THE NEWS IN mid-May was grim: Scientists announced that melt across the West Antarctic was proceeding much faster than before. In fact, they said that at this point the melt of the six great glaciers fronting Amundsen Bay was “unstoppable,” and that over a number of decades it would raise sea levels by 10 feet or more.

This is another way of saying: Given dominion over the earth, we’ve failed. We’ve taken one after another of the planet’s great physical features and wrecked them. The Arctic? Summer sea ice is reduced by 80 percent, and it’s an every-year affair now to boat through the Northwest Passage, impassably choked by ice until this millennium began. The seven seas? Thirty percent more acidic than they were in the past—and the acidity could double or triple by the end of the century. The Antarctic? It’s not just warming rapidly, but its wind patterns have been changed by the ozone hole in ways that amplify the heating. Storms are stormier, droughts are deeper, fires last longer, rain falls harder.
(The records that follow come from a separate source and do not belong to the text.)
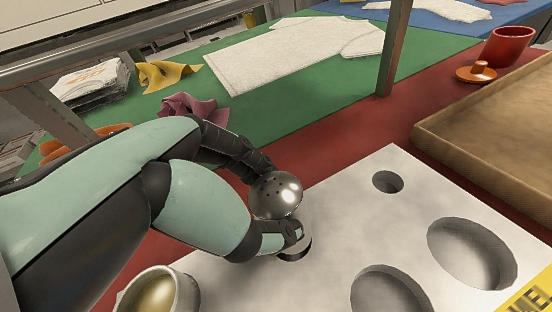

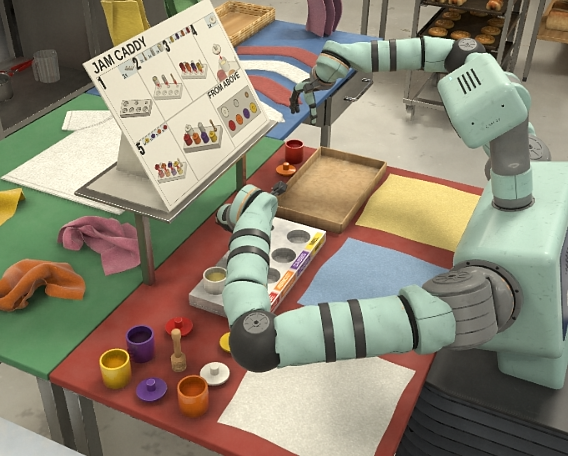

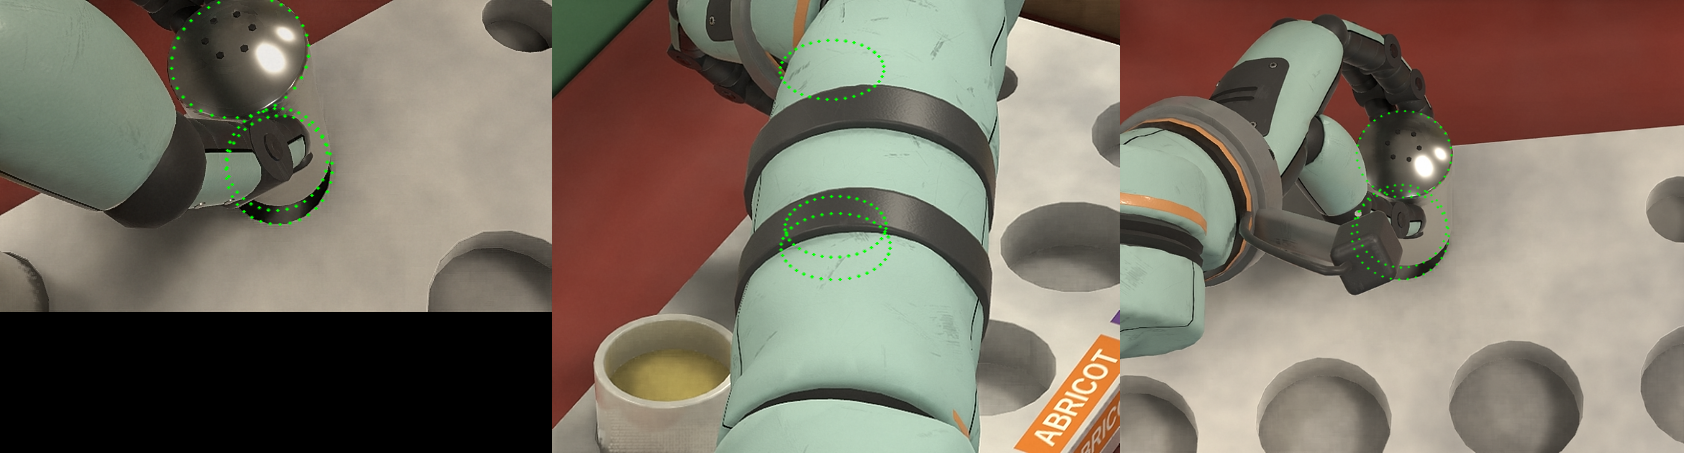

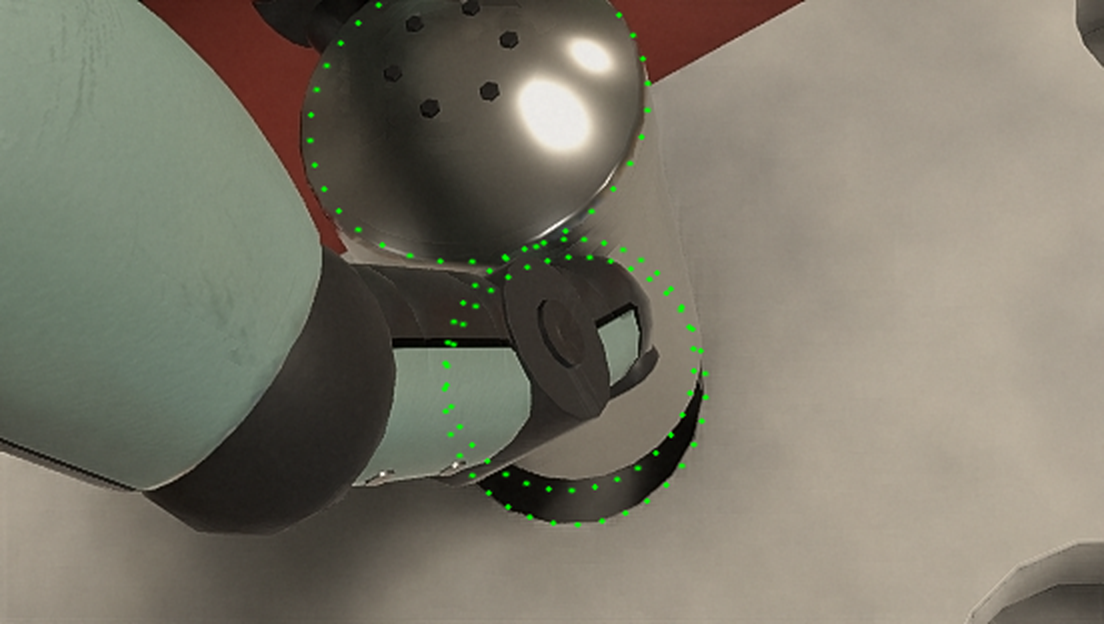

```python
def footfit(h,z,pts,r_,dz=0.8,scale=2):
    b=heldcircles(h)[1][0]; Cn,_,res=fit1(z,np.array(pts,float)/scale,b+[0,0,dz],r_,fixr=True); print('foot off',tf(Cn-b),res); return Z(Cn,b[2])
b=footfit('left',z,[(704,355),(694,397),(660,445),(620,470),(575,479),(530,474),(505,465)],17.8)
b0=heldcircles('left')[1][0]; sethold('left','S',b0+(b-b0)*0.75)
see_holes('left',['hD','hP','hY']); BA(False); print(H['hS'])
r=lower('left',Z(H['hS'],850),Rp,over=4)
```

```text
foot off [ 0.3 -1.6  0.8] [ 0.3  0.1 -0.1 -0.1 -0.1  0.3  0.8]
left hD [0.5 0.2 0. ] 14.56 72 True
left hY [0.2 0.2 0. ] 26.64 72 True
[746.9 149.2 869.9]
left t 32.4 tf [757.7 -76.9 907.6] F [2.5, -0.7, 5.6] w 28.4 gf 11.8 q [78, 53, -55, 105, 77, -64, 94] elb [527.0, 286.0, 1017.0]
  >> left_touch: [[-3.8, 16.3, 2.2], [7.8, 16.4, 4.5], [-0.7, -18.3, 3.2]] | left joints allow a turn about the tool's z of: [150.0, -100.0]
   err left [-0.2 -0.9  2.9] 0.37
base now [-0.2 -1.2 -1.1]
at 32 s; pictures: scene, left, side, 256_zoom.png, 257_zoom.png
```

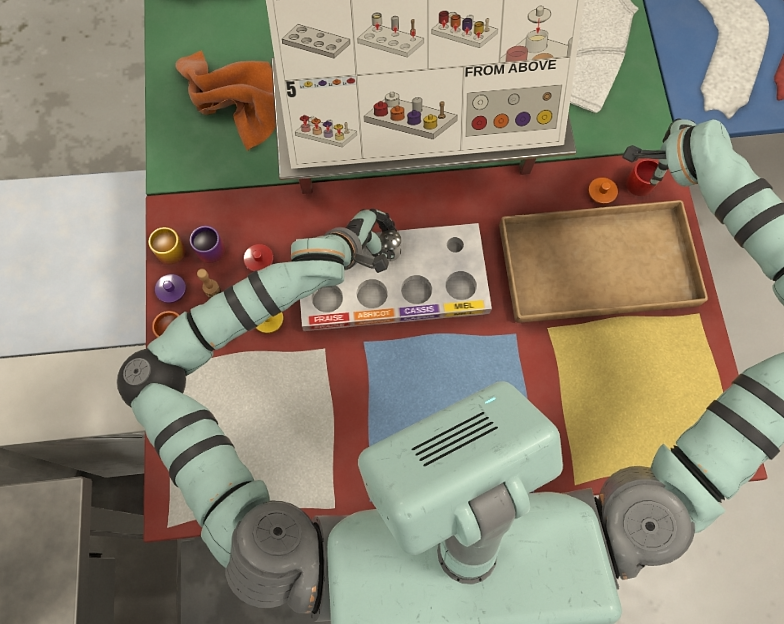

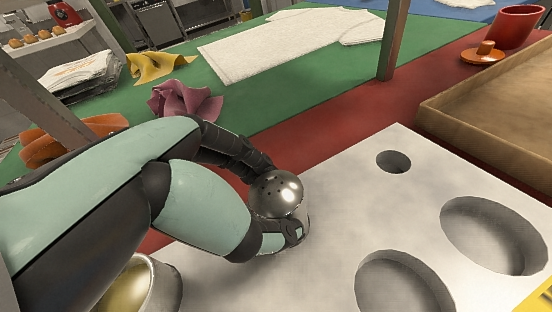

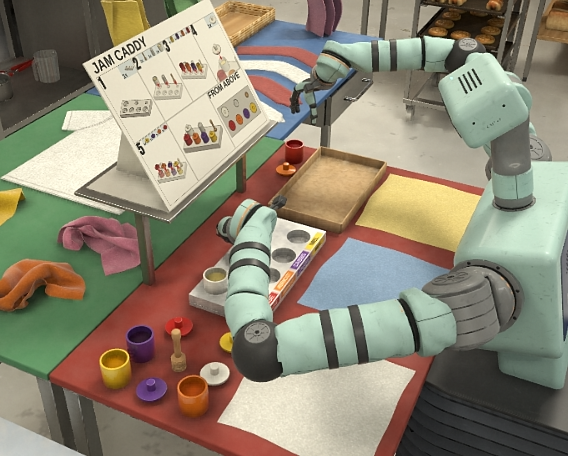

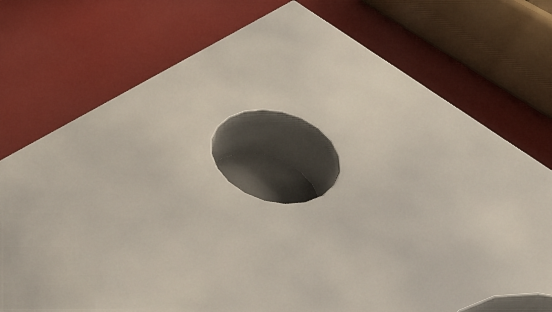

And all because it was a little easier and a little cheaper not to change off fossil fuels. When scientists sounded the alarm about all this in the late 1980s, the atmospheric concentration of carbon dioxide was about 350 parts per million—or what we now consider the upper bound of safety. If we’d heeded their fervent warnings, we’d have moved with great speed to convert to solar and wind power. We’d have parked our SUVs. We’d have insulated every home in the world. It would have cost money and it would have been inconvenient; on the other hand, it could have bred solidarity in much the same way that preparing for World War II transformed the U.S.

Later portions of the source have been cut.